Because IP is intangible, it can be easily stolen — though the proper term, “infringement,” sounds more polite, theft is often what it is. An engineer can walk out the door with knowledge about your patented technology and trade secrets. A counterfeiter can copy your designs and trademarks as fast as a computer or photocopier works. The Web, of course, is paradise for infringers.

On the other hand, your company can stand accused of infringing someone else’s intellectual property. Let’s say it’s a series of patents on complex machinery. You’re convinced the suit is groundless, but you still have to hire an expensive law firm and bring in expert witnesses. In the end, you win. Congratulations. You’re still out a few million dollars in legal fees.

Your general liability policy gives you very limited coverage for your liability for your alleged infringements against others. (It’s generally restricted to infringing copyrighted advertising materials.) And it gives you no coverage to sue infringers. If you want significant coverage, you have to get a special policy. 

Given the amount of litigation — for example, 2,830 patent cases in 2006 — IP insurance is well worth considering.

Because there are two potential money pits — someone ripping off your IP and someone accusing you of ripping off theirs — there are two distinct types of IP insurance.

Defensive IP policies take effect when someone sues you for infringing their intellectual property. Even if your company is scrupulous, inadvertent infringement can happen. These policies are also sometimes called “IP infringement defense insurance” or “IP liability insurance.” They cover both your legal costs and the cost of the judgment if you lose. Judgments can run into the millions, and, besides paying out damages, you’ll be forced to stop making the infringing product.

A defensive policy kicks in when another party demands either money from your company or non-monetary relief, such as an injunction. Only a handful of insurers offer these policies. Depending on the carriers, you can buy coverage limits of anywhere from $5 million to $15 million. Minimum deductibles vary, and some insurers also insist on coinsurance, meaning you would pay larger out-of-pocket expenses.

Offensive IP policies are effective when someone else infringes your intellectual property. That is, the policy will provide money so your company can hire a law firm to sue the company that infringed your patent, trademark or copyright or stole your trade secrets. You will have to get permission from the insurer to hire a law firm and start litigation.

Why would you need an offensive policy? Unlike personal liability lawyers, who get paid by taking a percentage of the settlement if they win, IP law firms generally demand cash on the barrelhead for their services. If your company is a startup or a small organization without a lot of money in the bank, you might not be able to afford to hire a topnotch IP litigator to go after the bad guys. If you have a trademark or copyright case, the legal fees might be manageable, but going after a patent infringer takes millions. Your IP could be stolen by a bigger company, and there’d be little you could do about it. If the infringed patents are your competitive advantage, your company might even be forced out of business eventually. There’s only one known insurer that underwrites offensive IP insurance.
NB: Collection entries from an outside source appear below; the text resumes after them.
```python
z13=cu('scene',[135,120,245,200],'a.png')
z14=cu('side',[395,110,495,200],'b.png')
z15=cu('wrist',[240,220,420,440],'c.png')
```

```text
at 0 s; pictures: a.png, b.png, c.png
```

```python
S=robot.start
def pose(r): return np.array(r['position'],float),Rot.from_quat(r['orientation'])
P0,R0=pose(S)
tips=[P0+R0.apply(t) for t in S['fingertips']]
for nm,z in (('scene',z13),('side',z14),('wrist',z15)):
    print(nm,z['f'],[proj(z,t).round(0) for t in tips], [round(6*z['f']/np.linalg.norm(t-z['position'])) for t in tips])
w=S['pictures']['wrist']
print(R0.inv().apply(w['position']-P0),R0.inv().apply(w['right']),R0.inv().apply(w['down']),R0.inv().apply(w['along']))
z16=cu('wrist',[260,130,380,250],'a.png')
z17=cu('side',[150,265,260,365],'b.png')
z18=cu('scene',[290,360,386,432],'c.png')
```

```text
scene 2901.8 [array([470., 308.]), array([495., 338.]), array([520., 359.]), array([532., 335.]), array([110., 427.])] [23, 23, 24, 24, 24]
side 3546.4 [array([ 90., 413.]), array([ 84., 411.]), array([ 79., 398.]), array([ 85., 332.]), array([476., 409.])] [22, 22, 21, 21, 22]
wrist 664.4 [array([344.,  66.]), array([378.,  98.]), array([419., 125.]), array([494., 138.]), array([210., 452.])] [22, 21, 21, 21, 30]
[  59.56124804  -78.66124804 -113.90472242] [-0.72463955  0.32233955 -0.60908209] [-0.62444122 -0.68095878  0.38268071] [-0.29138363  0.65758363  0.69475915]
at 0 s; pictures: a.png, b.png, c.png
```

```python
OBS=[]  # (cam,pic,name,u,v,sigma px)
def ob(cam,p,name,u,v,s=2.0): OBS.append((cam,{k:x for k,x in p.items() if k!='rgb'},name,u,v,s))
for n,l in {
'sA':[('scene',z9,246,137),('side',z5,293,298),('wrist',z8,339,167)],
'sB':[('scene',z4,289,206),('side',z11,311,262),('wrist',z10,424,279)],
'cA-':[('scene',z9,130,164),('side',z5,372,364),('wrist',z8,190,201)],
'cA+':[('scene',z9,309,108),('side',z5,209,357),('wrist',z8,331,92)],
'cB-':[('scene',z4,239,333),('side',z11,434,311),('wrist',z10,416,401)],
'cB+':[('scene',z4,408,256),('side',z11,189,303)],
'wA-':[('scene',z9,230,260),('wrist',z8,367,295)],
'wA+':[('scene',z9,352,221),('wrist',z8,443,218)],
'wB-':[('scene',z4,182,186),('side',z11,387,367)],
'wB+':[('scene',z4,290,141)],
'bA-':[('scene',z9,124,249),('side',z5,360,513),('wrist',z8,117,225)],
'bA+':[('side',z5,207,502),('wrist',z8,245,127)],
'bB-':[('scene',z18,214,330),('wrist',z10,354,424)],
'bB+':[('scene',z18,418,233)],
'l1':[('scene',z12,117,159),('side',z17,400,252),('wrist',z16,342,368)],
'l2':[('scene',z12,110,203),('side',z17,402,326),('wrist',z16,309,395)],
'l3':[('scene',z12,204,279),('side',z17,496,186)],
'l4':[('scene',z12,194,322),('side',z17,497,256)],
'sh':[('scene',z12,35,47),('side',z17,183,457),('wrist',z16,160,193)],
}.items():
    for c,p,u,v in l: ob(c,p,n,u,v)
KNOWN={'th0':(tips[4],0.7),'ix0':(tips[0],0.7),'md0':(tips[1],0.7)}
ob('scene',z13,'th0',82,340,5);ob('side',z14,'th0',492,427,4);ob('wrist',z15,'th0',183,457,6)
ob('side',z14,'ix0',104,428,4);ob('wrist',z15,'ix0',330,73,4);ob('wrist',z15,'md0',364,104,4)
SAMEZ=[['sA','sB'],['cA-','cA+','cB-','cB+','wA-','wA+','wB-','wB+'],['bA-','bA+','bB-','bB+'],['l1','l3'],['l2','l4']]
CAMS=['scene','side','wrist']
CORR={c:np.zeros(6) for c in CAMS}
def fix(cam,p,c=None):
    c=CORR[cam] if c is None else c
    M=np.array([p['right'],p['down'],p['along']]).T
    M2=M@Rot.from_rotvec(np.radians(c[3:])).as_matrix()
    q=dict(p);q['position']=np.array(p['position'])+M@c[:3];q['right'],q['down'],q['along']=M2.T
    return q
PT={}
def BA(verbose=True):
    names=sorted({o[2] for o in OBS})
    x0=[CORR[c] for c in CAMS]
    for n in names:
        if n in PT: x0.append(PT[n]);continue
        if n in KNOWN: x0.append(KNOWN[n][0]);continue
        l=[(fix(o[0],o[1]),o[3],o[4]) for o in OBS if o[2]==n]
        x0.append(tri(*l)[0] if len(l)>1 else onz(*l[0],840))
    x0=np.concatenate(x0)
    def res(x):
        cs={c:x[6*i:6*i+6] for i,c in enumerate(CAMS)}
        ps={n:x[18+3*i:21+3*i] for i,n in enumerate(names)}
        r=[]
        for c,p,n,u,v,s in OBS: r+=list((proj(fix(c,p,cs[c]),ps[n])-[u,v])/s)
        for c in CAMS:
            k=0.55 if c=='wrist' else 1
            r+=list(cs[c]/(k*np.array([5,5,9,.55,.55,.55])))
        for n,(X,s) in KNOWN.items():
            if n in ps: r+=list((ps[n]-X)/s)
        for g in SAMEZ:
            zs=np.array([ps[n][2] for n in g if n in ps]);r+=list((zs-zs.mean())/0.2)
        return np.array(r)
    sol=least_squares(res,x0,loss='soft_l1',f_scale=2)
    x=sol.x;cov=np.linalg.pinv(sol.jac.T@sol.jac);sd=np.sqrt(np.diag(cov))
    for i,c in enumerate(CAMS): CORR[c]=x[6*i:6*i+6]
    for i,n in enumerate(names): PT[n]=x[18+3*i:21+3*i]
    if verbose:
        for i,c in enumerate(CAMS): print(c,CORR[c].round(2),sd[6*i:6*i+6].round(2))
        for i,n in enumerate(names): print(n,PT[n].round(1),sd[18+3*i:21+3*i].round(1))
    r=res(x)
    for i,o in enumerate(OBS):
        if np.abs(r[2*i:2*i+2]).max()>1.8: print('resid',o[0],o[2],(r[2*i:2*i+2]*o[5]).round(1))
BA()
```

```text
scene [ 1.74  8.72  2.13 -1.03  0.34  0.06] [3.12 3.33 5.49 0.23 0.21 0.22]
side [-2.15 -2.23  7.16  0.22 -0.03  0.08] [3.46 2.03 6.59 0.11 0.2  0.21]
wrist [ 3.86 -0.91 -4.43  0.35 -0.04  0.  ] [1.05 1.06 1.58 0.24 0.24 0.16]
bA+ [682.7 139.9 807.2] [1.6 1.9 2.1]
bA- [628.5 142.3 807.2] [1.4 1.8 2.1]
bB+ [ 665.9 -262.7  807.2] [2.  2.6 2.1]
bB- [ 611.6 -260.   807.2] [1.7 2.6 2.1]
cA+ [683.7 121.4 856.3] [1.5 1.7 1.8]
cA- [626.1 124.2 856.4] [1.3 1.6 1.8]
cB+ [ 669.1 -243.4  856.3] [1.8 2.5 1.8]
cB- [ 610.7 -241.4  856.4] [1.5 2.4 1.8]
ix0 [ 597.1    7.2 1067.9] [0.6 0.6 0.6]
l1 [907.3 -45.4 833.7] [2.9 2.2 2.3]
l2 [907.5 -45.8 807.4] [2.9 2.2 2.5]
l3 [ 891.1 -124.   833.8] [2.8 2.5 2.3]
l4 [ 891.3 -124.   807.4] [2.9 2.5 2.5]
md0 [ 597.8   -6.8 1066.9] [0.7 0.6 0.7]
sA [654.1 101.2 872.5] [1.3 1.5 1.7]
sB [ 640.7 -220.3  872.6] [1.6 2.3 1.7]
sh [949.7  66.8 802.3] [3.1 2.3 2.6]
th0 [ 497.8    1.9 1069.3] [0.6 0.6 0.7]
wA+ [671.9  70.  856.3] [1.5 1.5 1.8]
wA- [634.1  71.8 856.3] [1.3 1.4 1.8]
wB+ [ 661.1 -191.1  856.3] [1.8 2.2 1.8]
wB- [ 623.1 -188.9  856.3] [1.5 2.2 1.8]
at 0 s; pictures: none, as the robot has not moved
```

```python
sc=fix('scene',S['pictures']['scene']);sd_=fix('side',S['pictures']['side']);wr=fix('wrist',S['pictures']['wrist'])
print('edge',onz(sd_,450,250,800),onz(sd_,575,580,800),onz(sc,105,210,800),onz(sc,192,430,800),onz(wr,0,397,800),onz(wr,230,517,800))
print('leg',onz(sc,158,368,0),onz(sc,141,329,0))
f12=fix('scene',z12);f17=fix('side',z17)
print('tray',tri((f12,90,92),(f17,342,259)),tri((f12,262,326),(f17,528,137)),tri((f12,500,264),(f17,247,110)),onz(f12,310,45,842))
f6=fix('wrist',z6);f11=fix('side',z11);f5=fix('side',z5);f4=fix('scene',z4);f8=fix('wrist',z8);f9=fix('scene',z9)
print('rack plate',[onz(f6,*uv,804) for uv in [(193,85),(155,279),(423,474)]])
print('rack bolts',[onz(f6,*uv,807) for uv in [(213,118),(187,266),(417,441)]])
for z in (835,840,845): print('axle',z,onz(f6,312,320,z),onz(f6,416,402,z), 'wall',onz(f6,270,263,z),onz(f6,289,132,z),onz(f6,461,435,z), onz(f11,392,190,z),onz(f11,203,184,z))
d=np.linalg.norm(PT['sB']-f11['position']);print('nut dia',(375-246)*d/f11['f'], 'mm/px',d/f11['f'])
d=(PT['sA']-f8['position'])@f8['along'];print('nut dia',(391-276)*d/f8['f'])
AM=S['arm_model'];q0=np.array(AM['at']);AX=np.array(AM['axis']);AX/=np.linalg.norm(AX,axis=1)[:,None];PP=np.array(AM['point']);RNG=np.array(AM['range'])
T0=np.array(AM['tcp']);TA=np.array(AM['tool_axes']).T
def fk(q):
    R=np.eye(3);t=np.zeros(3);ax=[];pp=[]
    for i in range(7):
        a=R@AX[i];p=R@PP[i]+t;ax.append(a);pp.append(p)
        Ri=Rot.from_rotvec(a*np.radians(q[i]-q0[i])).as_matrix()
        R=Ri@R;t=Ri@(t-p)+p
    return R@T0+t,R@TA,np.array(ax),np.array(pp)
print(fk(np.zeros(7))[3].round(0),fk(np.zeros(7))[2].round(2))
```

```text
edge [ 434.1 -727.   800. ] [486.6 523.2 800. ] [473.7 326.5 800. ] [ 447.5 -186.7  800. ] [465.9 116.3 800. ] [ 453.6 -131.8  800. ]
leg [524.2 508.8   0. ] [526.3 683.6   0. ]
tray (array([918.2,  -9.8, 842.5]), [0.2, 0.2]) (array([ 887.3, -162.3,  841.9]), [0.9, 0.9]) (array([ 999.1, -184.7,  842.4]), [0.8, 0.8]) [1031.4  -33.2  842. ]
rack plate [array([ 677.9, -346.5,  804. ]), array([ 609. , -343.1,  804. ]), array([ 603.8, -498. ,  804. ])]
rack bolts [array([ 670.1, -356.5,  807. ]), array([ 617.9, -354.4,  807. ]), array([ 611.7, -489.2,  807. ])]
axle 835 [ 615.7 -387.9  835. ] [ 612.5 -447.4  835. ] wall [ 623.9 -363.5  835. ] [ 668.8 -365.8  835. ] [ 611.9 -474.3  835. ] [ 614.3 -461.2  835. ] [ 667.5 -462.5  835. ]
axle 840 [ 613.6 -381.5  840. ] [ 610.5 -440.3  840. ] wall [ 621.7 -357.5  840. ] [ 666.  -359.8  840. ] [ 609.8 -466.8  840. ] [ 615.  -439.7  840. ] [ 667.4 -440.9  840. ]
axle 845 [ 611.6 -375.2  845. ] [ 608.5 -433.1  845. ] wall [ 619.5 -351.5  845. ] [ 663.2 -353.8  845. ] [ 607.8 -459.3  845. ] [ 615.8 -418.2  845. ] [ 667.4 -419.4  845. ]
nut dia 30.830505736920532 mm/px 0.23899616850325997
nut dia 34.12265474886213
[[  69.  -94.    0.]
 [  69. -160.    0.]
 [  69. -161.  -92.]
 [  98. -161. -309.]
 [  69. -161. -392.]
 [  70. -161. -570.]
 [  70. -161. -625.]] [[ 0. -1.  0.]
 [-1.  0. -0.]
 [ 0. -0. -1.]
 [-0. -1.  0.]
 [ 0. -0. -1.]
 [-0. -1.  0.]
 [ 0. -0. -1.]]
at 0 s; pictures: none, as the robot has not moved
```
Do you need IP insurance and, if so, how much of what kind? There are no cut-and-dried answers. If your company manufactures generic goods like plywood, you may not need it, unless your manufacturing process is a trade secret. But if your company’s inventions, designs and trademarks are crucial to your company’s success, you may. Start by assessing how important your company’s IP is, and how vulnerable it is to being infringed by someone else or having someone claim that you’re the infringer. Once you have a clearer idea of the risks and potential consequences, you can start to investigate IP insurance systematically and determine if it’s worth it.

Ultimately, you may decide you don’t need IP insurance. But the time to investigate is now. Once you have been sued or your IP has been infringed, it will be too late.